Cerebrospinal fluid of 29 patients (17 female; mean age 57 years) was collected at days 1, 4 and 10 after SAH, centrifuged and frozen at -70°C. Analysis of 92 inflammation-related proteins was performed using Target 96 Inflammation ® assay (Olink Proteomics, Uppsala, Sweden) based on Proximity Extension Assay technology. The panel included 20 chemokines (CCL2 (or MCP-1), CCL3, CCL4, CCL7 (or MCP-3), CCL8 (or MCP-2), CCL11 (or Eotaxin), CCL13 (or MCP-4), CCL19, CCL20, CCL23, CCL25, CCL28, CXCL1, CXCL5, CXCL6, CXCL8 (or IL-8), CXCL9, CXCL10, CXCL11 and CX3CL1 (or Fractalkine)) that were analyzed for their temporal patterns of expression and compared in dichotomized clinical groups based on World Federation of Neurosurgical Societies (WFNS) admission score and amount of blood on admission CT based on Fisher scale; presence of delayed cerebral ischemia(DCI)/delayed ischemic neurological deficit (DIND); and clinical outcome based on Glasgow Outcome Scale. Protein expression levels were provided in output unit Normalized Protein Expression (NPX). ANOVA models were used for statistical analyses.
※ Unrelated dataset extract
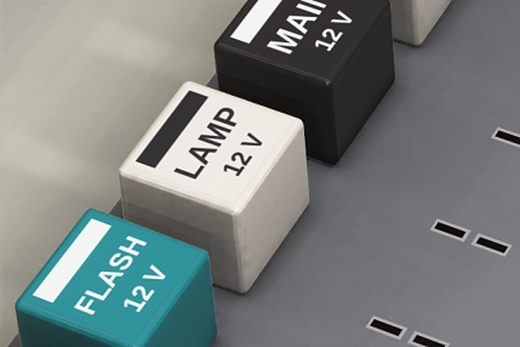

Four temporal patterns of expression were observed (i.e., early, middle, late peak and no peak). Significantly higher day 10 mean NPX values were observed in patients with poor outcome (GOS 1-3) for chemokines CCL2, CCL4, CCL7, CCL11, CCL13, CCL19, CCL20, CXCL1, CXCL5, CXCL6 and CXCL8. In the WFNS 4-5 group, CCL11 showed significantly higher day 4 and day 10 mean NPX values and CCL25 significantly higher day 4 values. In patients with SAH Fisher 4, CCL11 showed significantly higher mean NPX values on days 1, 4 and 10. Finally, patients with DCI/DIND had significantly higher day 4 mean NPX values of CXCL5.
Higher levels of multiple chemokines at the late stage of SAH seemed to correlate with worse clinical outcome. A few chemokines correlated with WFNS score, Fisher score and occurrence of DCI/DIND. Chemokines may be useful as biomarkers for describing the pathophysiology and prognosis of SAH. Further studies are needed to better understand their exact mechanism of action in the inflammatory cascade.
趋化因子是一种小分子细胞因子,对免疫细胞具有趋化作用,参与许多炎症过程。本研究旨在深入了解这一相对未被探索的蛋白家族在蛛网膜下腔出血(SAH)炎症病理生理学中的作用。
在 SAH 后第 1、4 和 10 天收集 29 名患者(17 名女性;平均年龄 57 岁)的脑脊液,离心后在-70°C 下冷冻。使用基于邻近延伸分析技术的 Target 96 炎症®分析(Olink Proteomics,瑞典乌普萨拉)分析 92 种与炎症相关的蛋白质。该面板包括 20 种趋化因子(CCL2(或 MCP-1)、CCL3、CCL4、CCL7(或 MCP-3)、CCL8(或 MCP-2)、CCL11(或 Eotaxin)、CCL13(或 MCP-4)、CCL19、CCL20、CCL23、CCL25、CCL28、CXCL1、CXCL5、CXCL6、CXCL8(或 IL-8)、CXCL9、CXCL10、CXCL11 和 CX3CL1(或 Fractalkine)),分析它们的表达时间模式,并根据世界神经外科学会联合会(WFNS)入院评分和Fisher 量表基于入院 CT 的出血量将其在二分临床组中进行比较;是否存在迟发性脑缺血(DCI)/迟发性缺血性神经功能缺损(DIND);以及基于格拉斯哥结局量表的临床结局。蛋白表达水平以归一化蛋白表达(NPX)的输出单位提供。采用方差分析模型进行统计分析。
观察到 4 种表达时间模式(即早期、中期、晚期高峰和无高峰)。在预后不良(GOS 1-3)的患者中,CCL2、CCL4、CCL7、CCL11、CCL13、CCL19、CCL20、CXCL1、CXCL5、CXCL6 和 CXCL8 的第 10 天平均 NPX 值明显更高。在 WFNS 4-5 组中,CCL11 在第 4 天和第 10 天的平均 NPX 值明显更高,CCL25 在第 4 天的平均 NPX 值明显更高。在 SAH Fisher 4 的患者中,CCL11 在第 1、4 和 10 天的平均 NPX 值明显更高。最后,DCI/DIND 患者的第 4 天平均 NPX 值的 CXCL5 明显更高。
蛛网膜下腔出血晚期高水平的多种趋化因子似乎与较差的临床结局相关。一些趋化因子与 WFNS 评分、Fisher 评分和 DCI/DIND 的发生相关。趋化因子可能作为描述蛛网膜下腔出血病理生理学和预后的生物标志物有用。需要进一步的研究来更好地了解它们在炎症级联反应中的确切作用机制。